I had a similar experience aged about 4 and was crying at a Christmas social club party when other kids were popping balloons. I remember it decades later, because I was really scared. However, I got over it - I mean I still don't love balloons popping or any loud noises tbh but I can blow them up and be around them no problem.

He will almost certainly grow out of being terrified, kids of 3 often forget and completely move on from all sorts of experiences and behaviours. Is it likely he will be around balloons a lot in the next few months? If he is not likely to be around balloons for the next 6 months maybe just do not talk about it around him at all and see how he goes next time.
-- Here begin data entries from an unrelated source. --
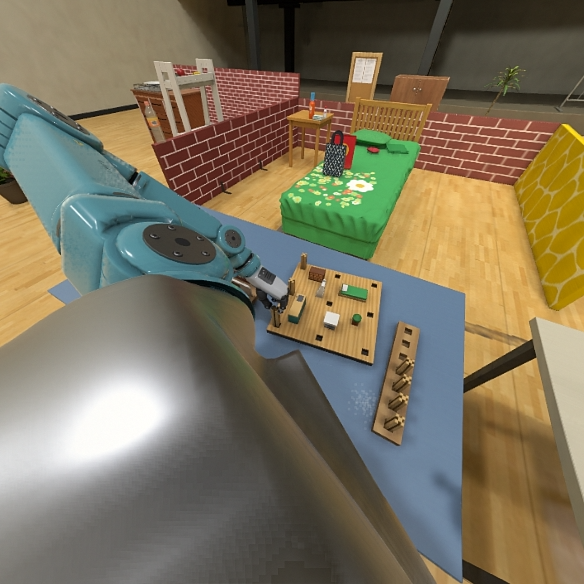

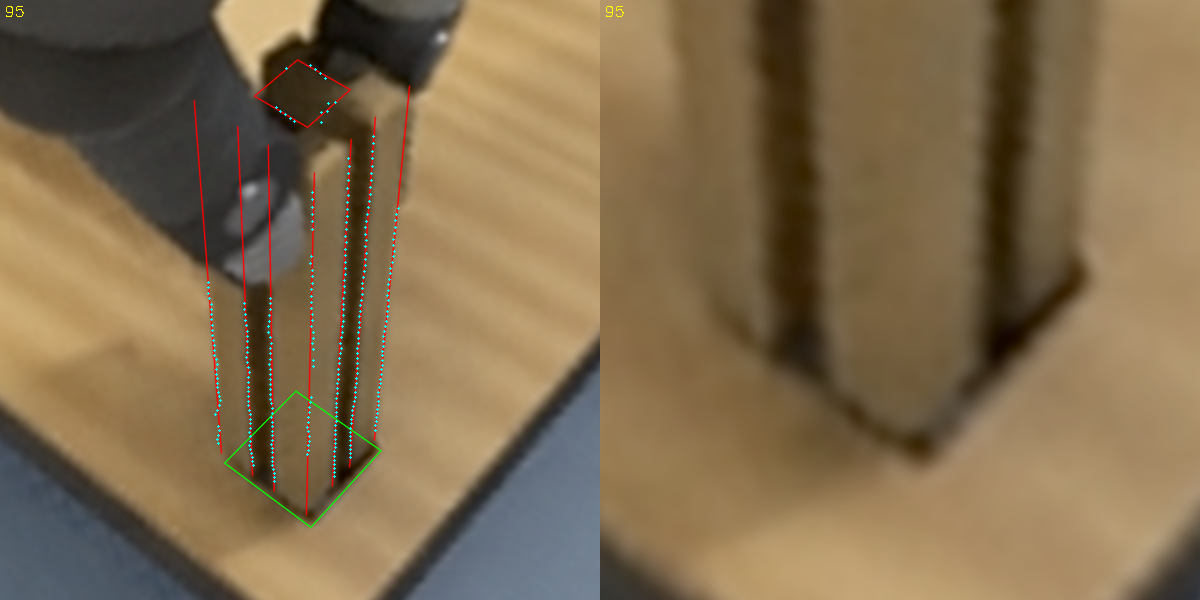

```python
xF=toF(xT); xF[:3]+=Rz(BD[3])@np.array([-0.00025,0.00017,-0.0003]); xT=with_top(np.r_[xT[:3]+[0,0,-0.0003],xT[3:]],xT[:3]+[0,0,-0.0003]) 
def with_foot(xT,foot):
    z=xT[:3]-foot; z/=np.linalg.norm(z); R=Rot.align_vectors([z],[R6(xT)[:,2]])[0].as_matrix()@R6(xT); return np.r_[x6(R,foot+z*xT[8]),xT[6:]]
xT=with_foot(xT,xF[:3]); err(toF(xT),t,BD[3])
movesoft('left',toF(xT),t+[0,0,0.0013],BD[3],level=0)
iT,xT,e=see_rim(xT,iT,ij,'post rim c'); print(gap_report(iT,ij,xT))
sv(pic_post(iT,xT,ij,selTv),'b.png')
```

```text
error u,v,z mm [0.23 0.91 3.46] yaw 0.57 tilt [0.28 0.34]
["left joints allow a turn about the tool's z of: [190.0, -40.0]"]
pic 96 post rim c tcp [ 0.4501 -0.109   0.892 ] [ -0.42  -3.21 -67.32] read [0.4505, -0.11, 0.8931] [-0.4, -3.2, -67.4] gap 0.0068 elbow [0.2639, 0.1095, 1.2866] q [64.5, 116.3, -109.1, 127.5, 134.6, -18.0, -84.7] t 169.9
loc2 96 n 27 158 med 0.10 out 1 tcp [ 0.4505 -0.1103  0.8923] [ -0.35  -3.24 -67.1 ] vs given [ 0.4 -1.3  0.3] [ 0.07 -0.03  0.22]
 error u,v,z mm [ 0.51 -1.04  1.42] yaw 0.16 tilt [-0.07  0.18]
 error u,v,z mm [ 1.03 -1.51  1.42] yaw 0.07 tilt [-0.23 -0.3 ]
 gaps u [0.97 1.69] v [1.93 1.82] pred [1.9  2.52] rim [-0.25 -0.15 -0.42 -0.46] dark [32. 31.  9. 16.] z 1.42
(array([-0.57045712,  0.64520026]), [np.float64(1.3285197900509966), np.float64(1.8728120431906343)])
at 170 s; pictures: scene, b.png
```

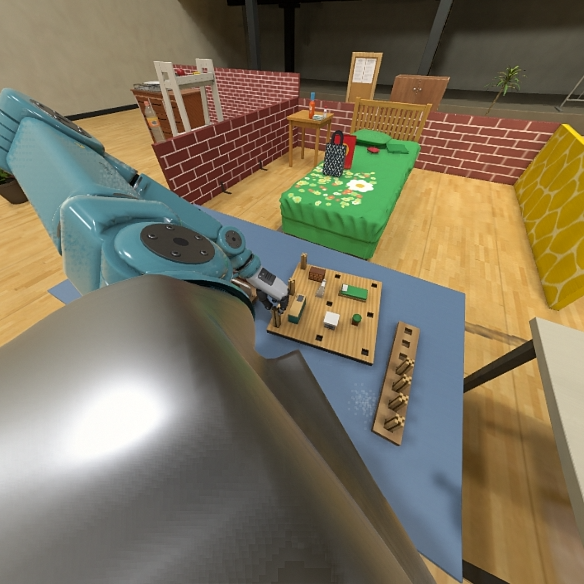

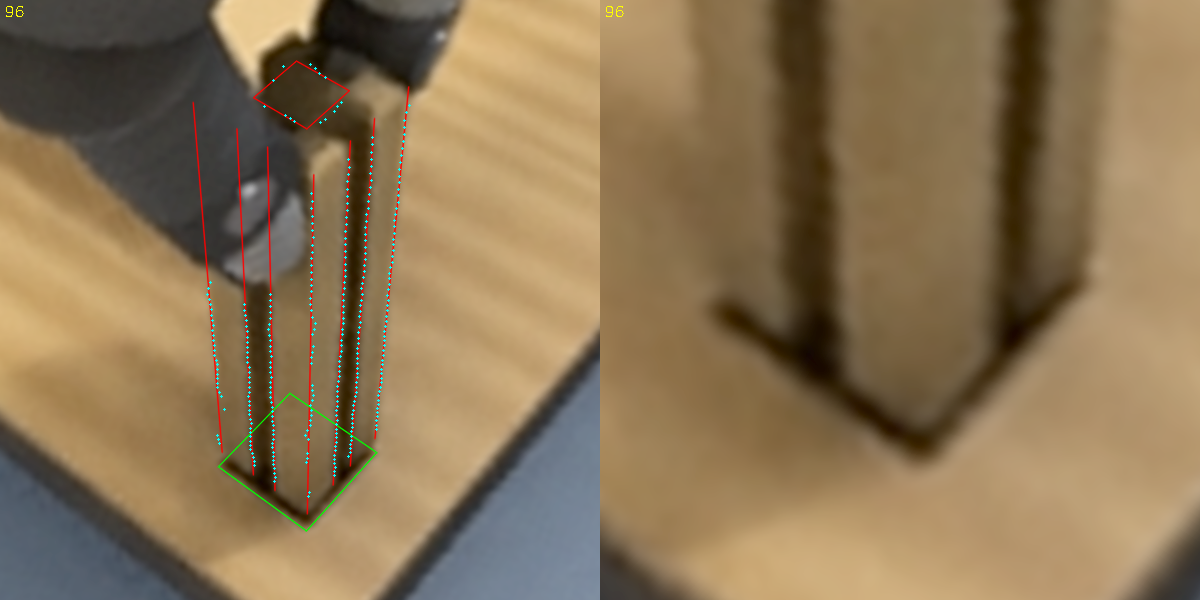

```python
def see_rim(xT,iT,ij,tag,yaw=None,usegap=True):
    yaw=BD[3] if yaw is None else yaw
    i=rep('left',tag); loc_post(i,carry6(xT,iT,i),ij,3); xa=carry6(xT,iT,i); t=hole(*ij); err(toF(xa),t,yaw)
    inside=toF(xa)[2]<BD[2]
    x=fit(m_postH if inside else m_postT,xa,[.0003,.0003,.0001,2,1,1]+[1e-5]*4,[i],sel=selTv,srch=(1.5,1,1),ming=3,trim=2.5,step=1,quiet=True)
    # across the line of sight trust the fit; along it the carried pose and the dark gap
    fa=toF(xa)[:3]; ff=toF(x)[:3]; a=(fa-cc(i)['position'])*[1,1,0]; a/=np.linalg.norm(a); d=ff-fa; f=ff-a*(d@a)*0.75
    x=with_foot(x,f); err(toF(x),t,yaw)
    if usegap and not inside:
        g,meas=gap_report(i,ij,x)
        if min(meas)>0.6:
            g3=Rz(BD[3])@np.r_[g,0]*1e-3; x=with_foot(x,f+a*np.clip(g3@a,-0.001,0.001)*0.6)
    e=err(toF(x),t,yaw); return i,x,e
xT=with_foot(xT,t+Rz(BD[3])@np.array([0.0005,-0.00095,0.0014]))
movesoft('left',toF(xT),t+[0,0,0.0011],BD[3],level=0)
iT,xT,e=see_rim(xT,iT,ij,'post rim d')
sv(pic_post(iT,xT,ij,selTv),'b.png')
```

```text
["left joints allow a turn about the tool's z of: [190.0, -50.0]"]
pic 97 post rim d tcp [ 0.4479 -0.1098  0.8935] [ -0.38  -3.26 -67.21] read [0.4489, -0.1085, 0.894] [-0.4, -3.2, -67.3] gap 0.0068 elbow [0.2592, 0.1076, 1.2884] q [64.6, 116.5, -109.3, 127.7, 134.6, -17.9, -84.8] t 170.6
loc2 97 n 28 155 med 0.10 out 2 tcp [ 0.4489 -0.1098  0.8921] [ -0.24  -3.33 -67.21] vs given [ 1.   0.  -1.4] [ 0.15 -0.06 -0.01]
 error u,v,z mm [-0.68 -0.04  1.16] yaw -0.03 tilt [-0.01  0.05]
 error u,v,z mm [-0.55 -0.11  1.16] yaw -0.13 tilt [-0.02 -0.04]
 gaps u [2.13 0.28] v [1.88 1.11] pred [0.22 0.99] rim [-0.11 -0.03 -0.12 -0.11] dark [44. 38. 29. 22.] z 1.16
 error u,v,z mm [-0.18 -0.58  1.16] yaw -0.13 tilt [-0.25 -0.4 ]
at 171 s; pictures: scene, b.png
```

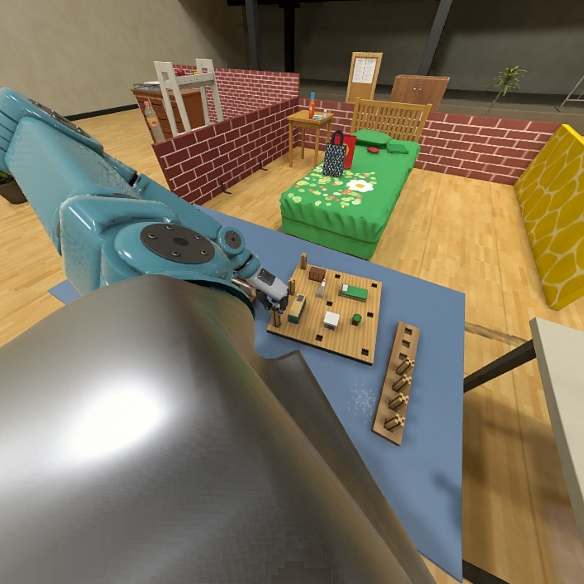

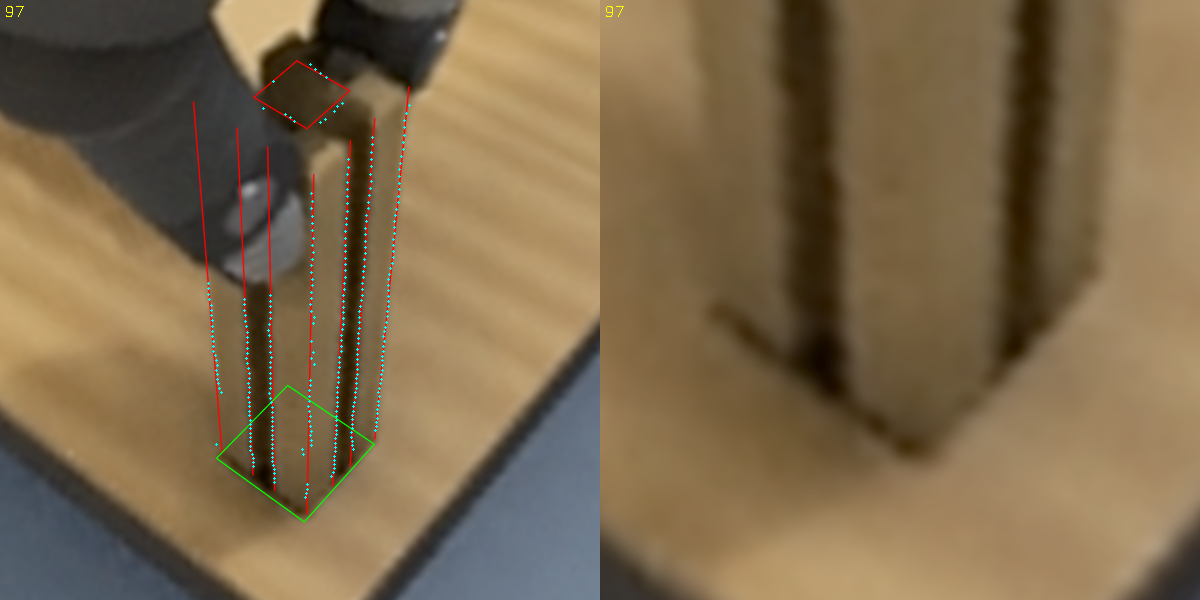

Labelling it as a phobia at such a young age is probably not necessary.

fruitpastille · 03/07/2025 05:08

My ds was the same and he did grow out of it. I didn't do anything special - just didn't make a big deal about it. Balloons became less common at parties as he got older. He didn't like hand dryers either but again, he grew out of it. He's now in a punk band so he's definitely got over his fear of noise 😁

Boddica2000 · 03/07/2025 05:11

Boddica2000 · 03/07/2025 05:04

I had a similar experience aged about 4 and was crying at a Christmas social club party when other kids were popping balloons. I remember it decades later, because I was really scared. However, I got over it - I mean I still don't love balloons popping or any loud noises tbh but I can blow them up and be around them no problem.

He will almost certainly grow out of being terrified, kids of 3 often forget and completely move on from all sorts of experiences and behaviours. Is it likely he will be around balloons a lot in the next few months? If he is not likely to be around balloons for the next 6 months maybe just do not talk about it around him at all and see how he goes next time.

Labelling it as a phobia at such a young age is probably not necessary.

Edited

For example, my son was terrified of drains, all sorts of drains, he would not sit in a bath near the drain, would not swim in a pool near the drain. He got a bit older and forgot all about it. It was not a phobia, just something had bothered and upset him and over time as he matured it stopped bothering him.

It's really normal to not like loud noises, I still hate it when balloons pop near me, but its not a phobia, at least not for me.

ThisIsNotARealAvo · 03/07/2025 05:28

i used to be terrified of balloons, also things like food mixers and road drills. I grew out of it and I don’t think my mum did anything in particular apart from support me when I was scared and reassure me I was safe. I’m not saying it’s the same for everyone but some children do grow out of these things. DD was terrified of hand dryers but isn’t now.